Solitude
Bibliographic Details
- Title
- Solitude
- Author
- Veronika Schapers / ヴェロニカ・シェパス
- Artist
- Veronika Schapers / ヴェロニカ・シェパス、Susan Pietzsch / スーザン・ピーチ
- Year
- 2021
- Size
- h220 × w270mm
- Weight
- 1360g
- Pages
- 16 + 14 round filters
- Language
- English / 英語
- Edition
- 50 copies & 8 copies numbered with Roman numerals
- Condition
- new
Printed with polymer plates on 598 filter paper and DP 598 150 round filters from Hahnemühle. / Binding made from Enduro Ice-paper and Paraprint non-woven fabric. / Box made of various corrugated archival cardboards from Klug Conservation, Silk-screened title. / 16 pages + 14 round filters, 27 x 22 cm / Edition: 50 copies numbered with Arabic numerals, 8 copies numbered with Roman numerals
Henry Thoreau's Solitude
Made from medical materials
A masterpiece of book art.
This book was created in 2021, a year when the coronavirus pandemic was raging, through a collaboration between Veronica Schäppas, a book artist living in Germany, and Susan Pietsch, a jewelry designer living in Tokyo.

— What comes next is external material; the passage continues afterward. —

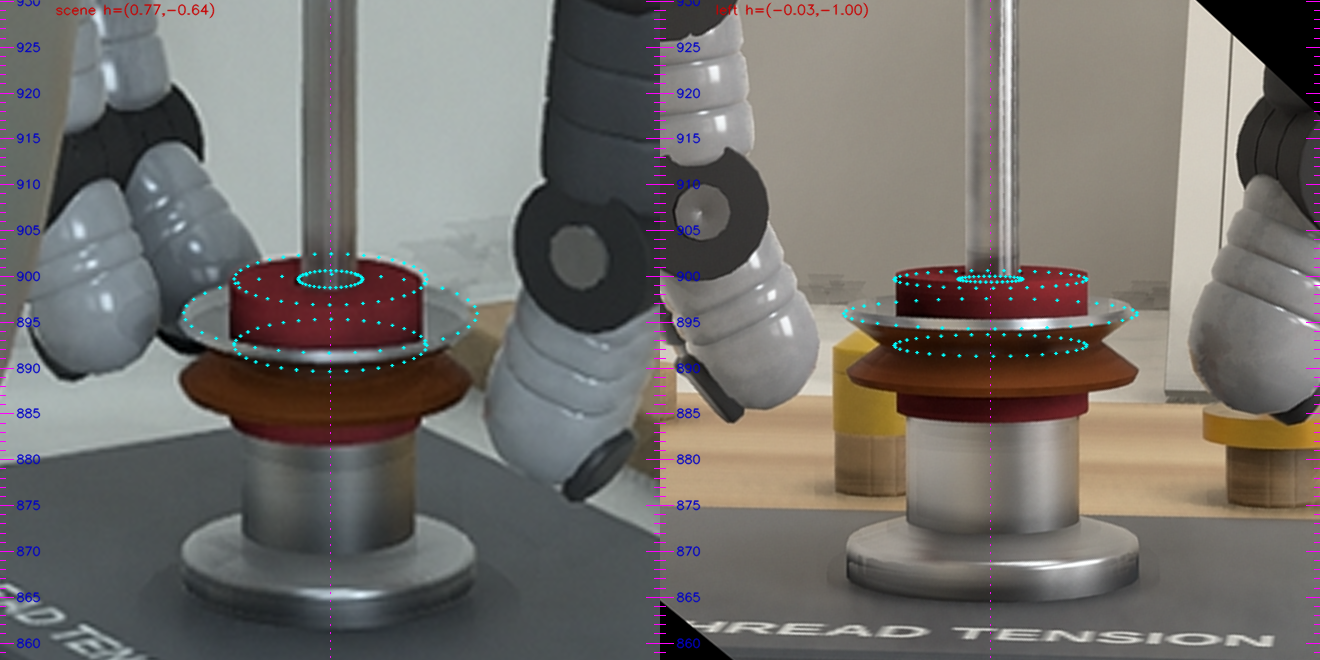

A pure white book is placed inside the box. It gives off a soft and pure impression, like freshly fallen snow. As you turn the pages, you'll be surprised to find that all the pages of the main text are also pure white. However, if you look closely, you'll notice that the text of the Solitude chapter of Thoreau's "Walden: Life in the Woods" is printed on the entire page in a series of delicate embossed dots like hole letters. When you take the book out, you'll see a layer of white paper underneath, like a circular filter. When you take it out, you'll see that it is embossed with thin lines and small circular dots.
All materials used in «Solitude» were selected from those actually used in the medical field. For example, the round filters are made from cotton fiber filter paper used in laboratories. The fact that all elements are composed of only white paper without adding color is a deliberate move to express a clear, sterile state. The entire piece is enveloped in a white world, but each material has a different texture and there are slight differences in the white tones, and the delicate overlapping and intersecting of the materials adds a rich expression.
The font, which plays an important role throughout the work, isso + baThis font was specially designed for "Solitude" by Alex Sonderegger of . At first glance it looks like a hollow letter, but it is made with transparent ink and embossed on soft filter paper. The outline of a circle is faintly embossed on each page of the main text.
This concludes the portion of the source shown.